In 2012, John Sitaras signed a partnership with the South Korean luxury hotel The Shilla (part of Samsung Group), announcing that in late 2013 they will open in Seoul The Shilla-Sitaras Fitness Center, employing the Sitaras Method. The center opened on August 1, 2013. It is equipped with a digital measurement room, a first in Korea, and it gathers professional trainers, medalists, and national athletes to provide training for the members.

==Public sphere==

John Sitaras appears regularly on American national TV posts, explaining the lifelong benefits of exercise, by sharing examples and advice.

In 2013, he became the head instructor of the Golf Digest magazine (Korean edition), from November starting a series of articles focused on musculature and body balance improvement for golf players.

In 2014, he was one of the 23 Greeks and Greek-Americans chosen to be featured in "Greeks Gone West", a series of short portrait films, to share their story on how they have pushed through the toughest parts of their journey to become successful in the United States. The series was supported by the Embassy of the United States in Athens and the Greek national newspaper Kathimerini.

==Foundation work==

In 2008, Sitaras Fitness was a featured auction donor of the Princess Grace Awards Gala in New York City. John Sitaras was also a special guest speaker for Turn 2 Foundation, a charity organization founded by Derek Jeter, with a mission to help children and teenagers avoid drug and alcohol addiction, and to reward those who show high academic achievement and adopt healthier lifestyles. As a Brooklyn native, he instructed Brooklyn and Bronx children in the rigors of physical fitness and the rewards of pursuing their dream.
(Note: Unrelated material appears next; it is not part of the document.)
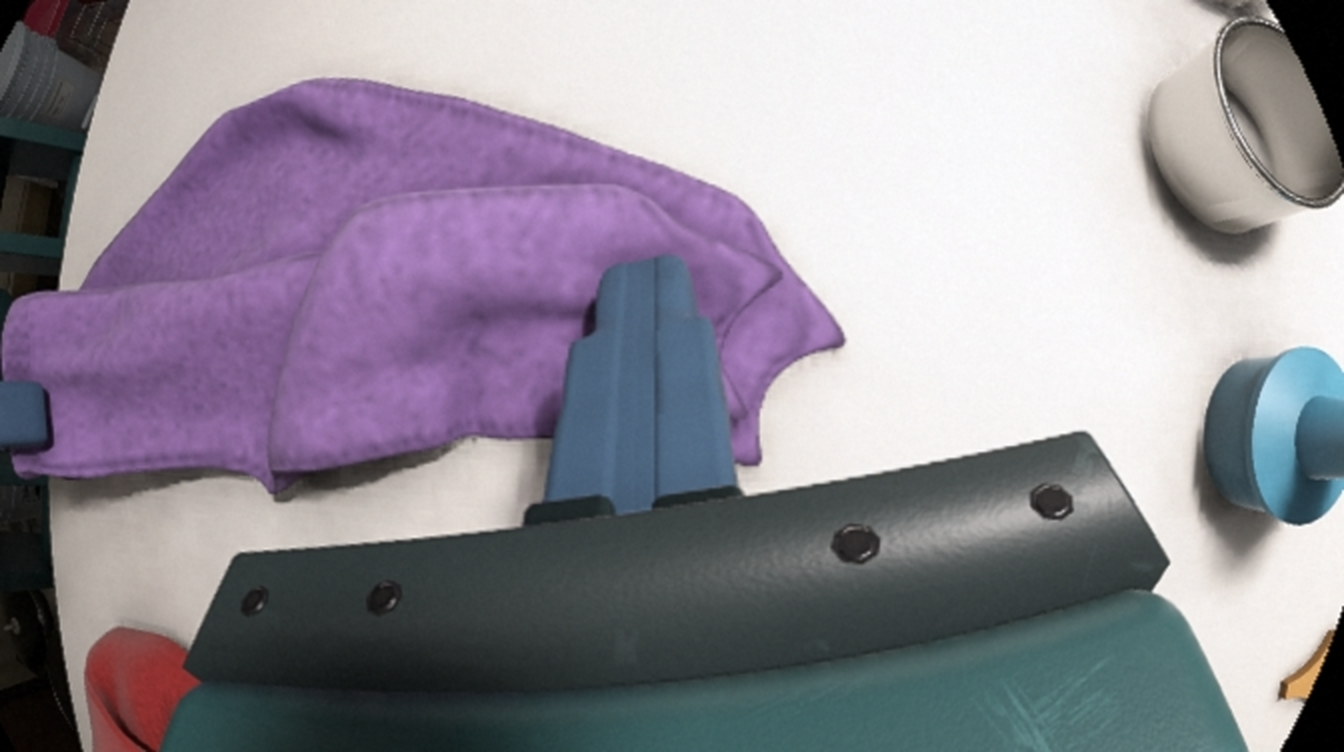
On July 7, 2012, at the "Unmasked" fundraising event in Bridgehampton, New York sponsored by Alexander Soros, a Sitaras Fitness gym package was auctioned in favor of the NGO Global Witness, an advocacy and activist organization that fights natural resource-related conflict and corruption and associated environmental and human rights abuses.

John Sitaras was one of the main fundraisers for The American Cancer Society at 2012 "Over The Edge" event, by rappelling down a skyscraper.